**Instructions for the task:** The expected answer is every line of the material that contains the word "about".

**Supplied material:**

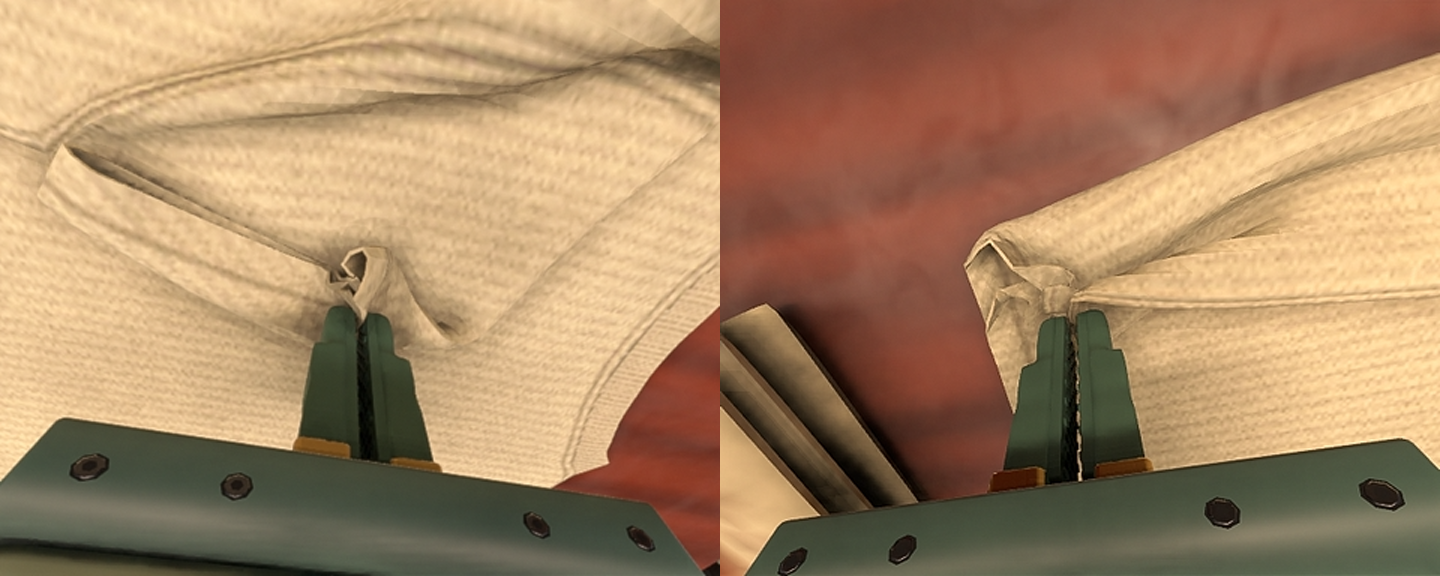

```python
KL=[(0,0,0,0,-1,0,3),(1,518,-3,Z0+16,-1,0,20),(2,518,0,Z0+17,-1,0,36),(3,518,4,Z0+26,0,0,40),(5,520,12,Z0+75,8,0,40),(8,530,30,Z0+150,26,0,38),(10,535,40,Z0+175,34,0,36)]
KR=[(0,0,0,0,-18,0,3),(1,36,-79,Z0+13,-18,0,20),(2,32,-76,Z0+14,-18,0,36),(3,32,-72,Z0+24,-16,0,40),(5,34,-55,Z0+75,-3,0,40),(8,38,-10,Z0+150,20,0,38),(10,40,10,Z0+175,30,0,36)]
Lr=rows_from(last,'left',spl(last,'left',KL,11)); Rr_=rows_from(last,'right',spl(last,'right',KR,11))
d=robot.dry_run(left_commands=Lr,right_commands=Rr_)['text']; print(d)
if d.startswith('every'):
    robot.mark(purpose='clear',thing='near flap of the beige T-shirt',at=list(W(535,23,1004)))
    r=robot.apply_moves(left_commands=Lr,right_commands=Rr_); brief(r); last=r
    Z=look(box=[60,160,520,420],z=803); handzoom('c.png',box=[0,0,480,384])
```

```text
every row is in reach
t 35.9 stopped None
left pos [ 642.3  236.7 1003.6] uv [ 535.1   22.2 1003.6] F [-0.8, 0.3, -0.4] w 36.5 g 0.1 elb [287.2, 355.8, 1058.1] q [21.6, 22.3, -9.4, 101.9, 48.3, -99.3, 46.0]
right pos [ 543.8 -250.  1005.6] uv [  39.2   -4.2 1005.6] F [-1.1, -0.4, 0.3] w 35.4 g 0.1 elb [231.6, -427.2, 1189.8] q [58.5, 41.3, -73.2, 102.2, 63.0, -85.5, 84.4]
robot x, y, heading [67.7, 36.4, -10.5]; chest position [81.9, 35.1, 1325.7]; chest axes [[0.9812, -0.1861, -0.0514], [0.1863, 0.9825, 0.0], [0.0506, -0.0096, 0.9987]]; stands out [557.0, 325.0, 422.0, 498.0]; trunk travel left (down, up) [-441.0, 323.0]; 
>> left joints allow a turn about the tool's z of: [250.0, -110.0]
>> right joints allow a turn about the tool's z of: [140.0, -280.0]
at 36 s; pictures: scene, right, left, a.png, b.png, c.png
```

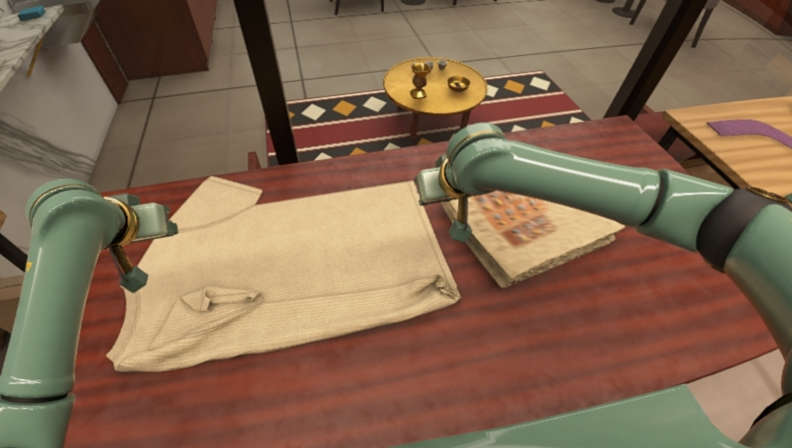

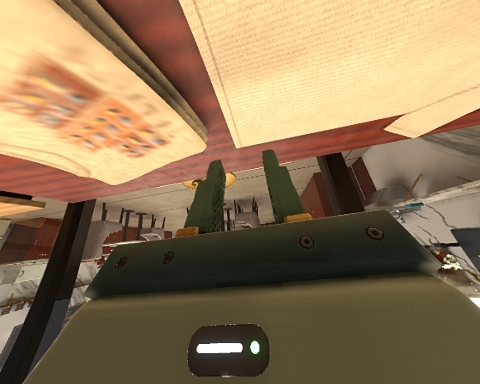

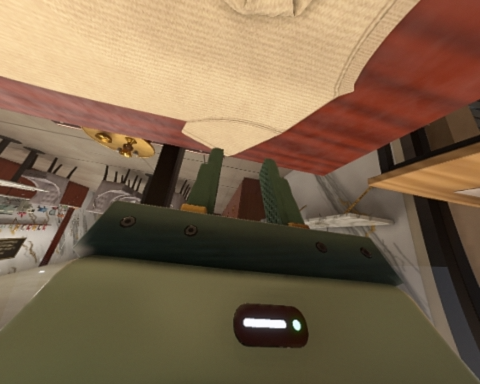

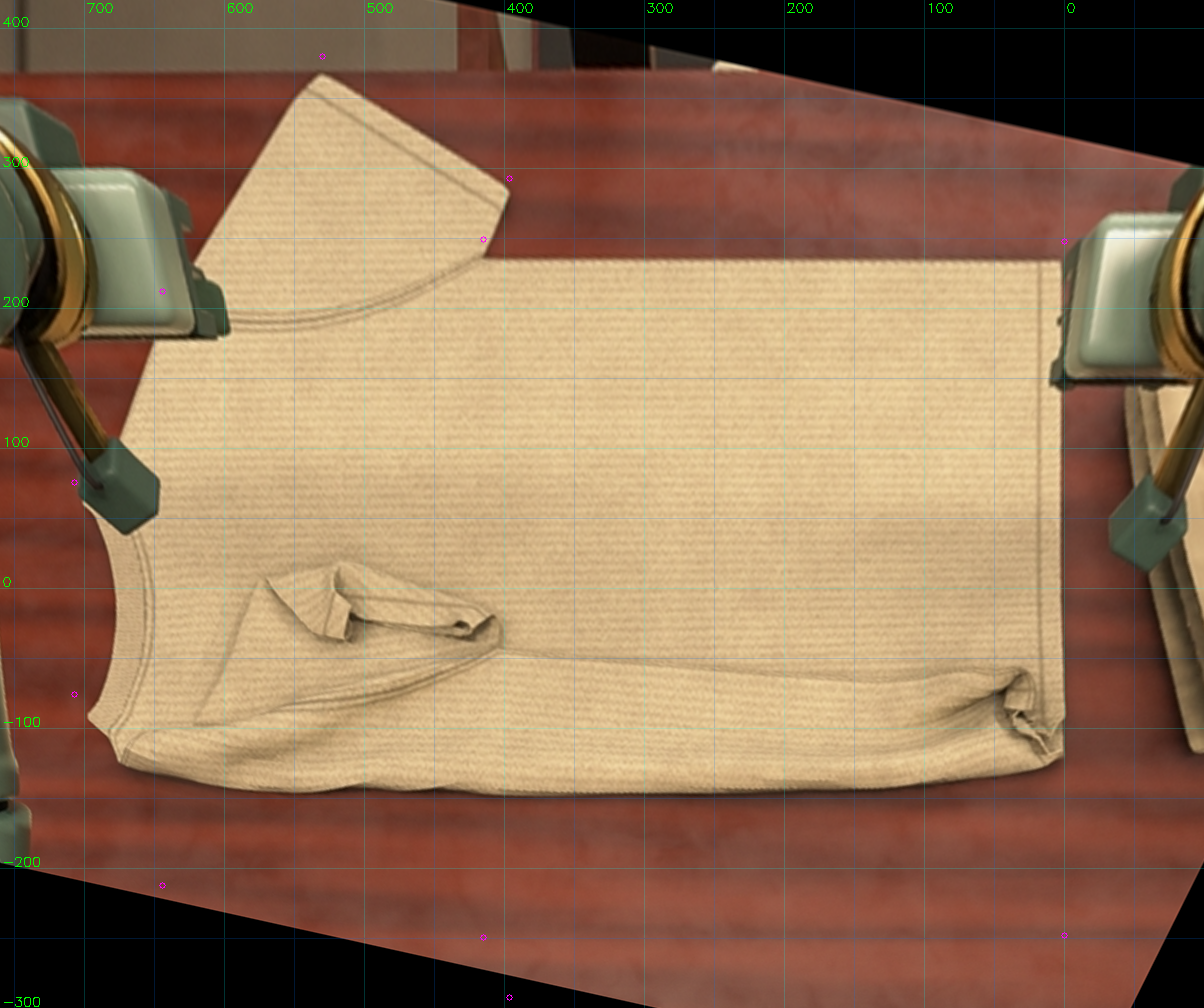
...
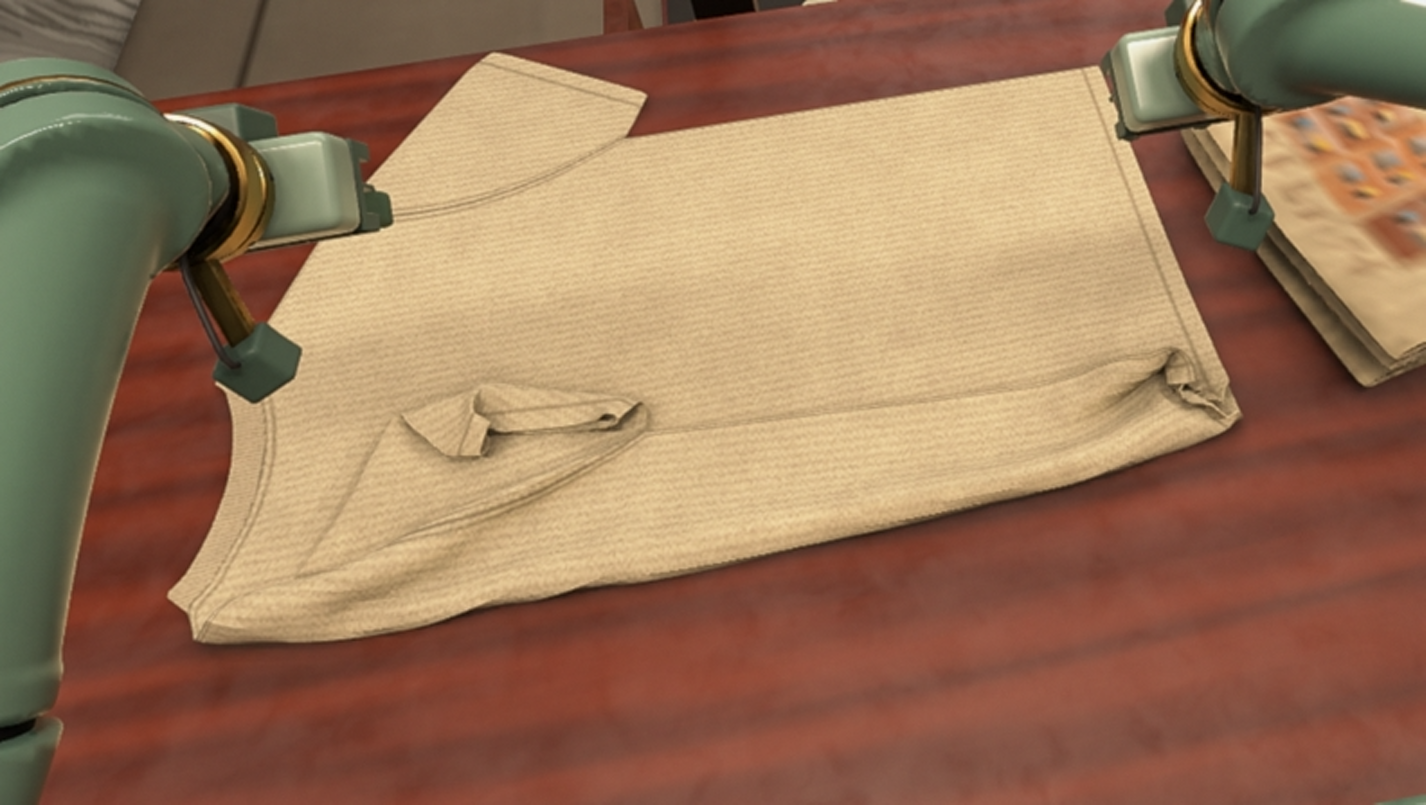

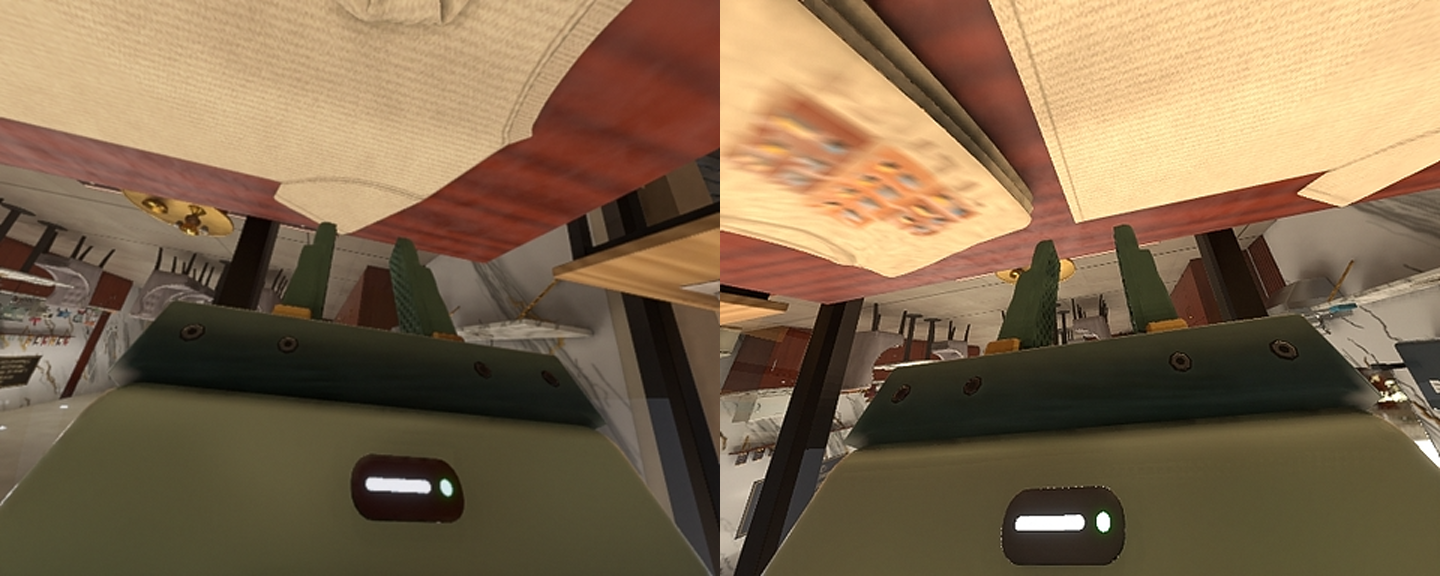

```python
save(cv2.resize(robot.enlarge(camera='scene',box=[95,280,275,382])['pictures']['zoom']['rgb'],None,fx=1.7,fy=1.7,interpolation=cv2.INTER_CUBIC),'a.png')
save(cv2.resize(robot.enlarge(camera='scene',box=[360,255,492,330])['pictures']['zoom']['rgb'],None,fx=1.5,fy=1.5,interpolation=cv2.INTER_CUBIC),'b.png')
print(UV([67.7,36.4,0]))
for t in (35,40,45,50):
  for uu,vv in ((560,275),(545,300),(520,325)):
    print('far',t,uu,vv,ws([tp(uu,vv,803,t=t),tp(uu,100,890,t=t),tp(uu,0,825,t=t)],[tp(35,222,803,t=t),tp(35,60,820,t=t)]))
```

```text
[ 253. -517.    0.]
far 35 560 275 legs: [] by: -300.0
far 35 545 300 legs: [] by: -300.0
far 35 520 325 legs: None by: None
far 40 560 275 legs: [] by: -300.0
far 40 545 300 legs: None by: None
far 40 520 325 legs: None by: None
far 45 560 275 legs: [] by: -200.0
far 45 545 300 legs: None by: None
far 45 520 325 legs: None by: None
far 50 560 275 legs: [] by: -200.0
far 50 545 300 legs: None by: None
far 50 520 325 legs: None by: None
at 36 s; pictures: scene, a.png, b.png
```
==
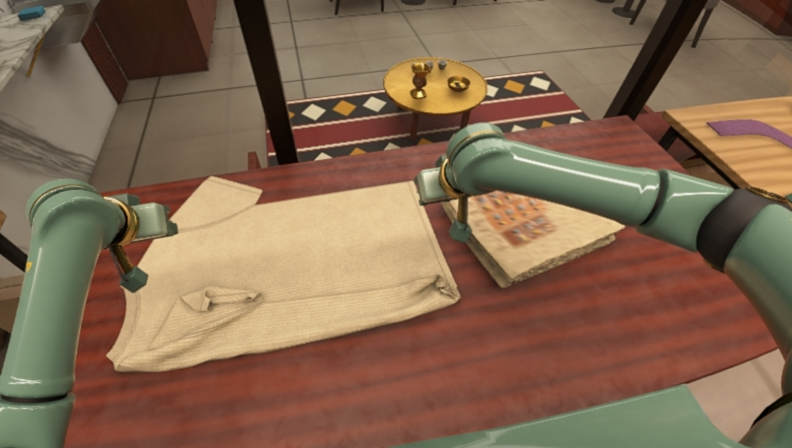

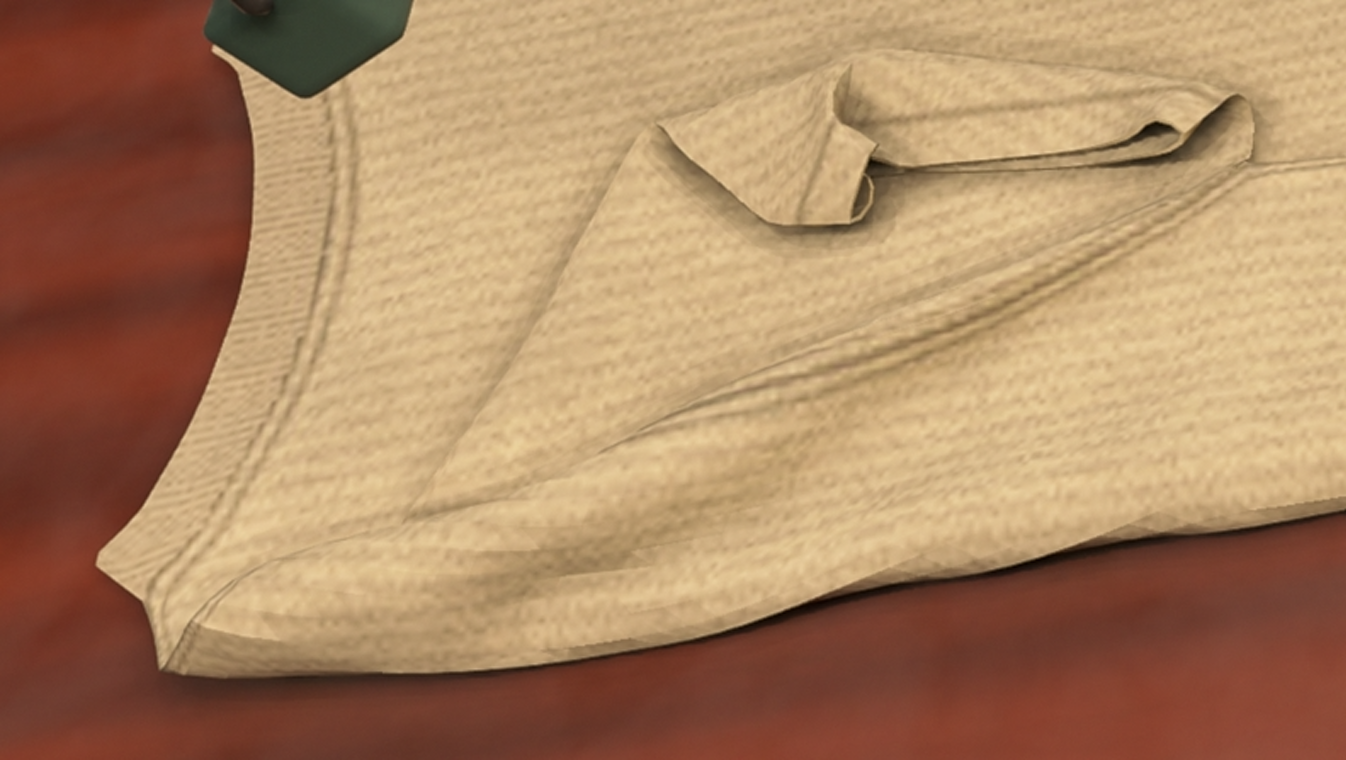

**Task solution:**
>> left joints allow a turn about the tool's z of: [250.0, -110.0]
>> right joints allow a turn about the tool's z of: [140.0, -280.0]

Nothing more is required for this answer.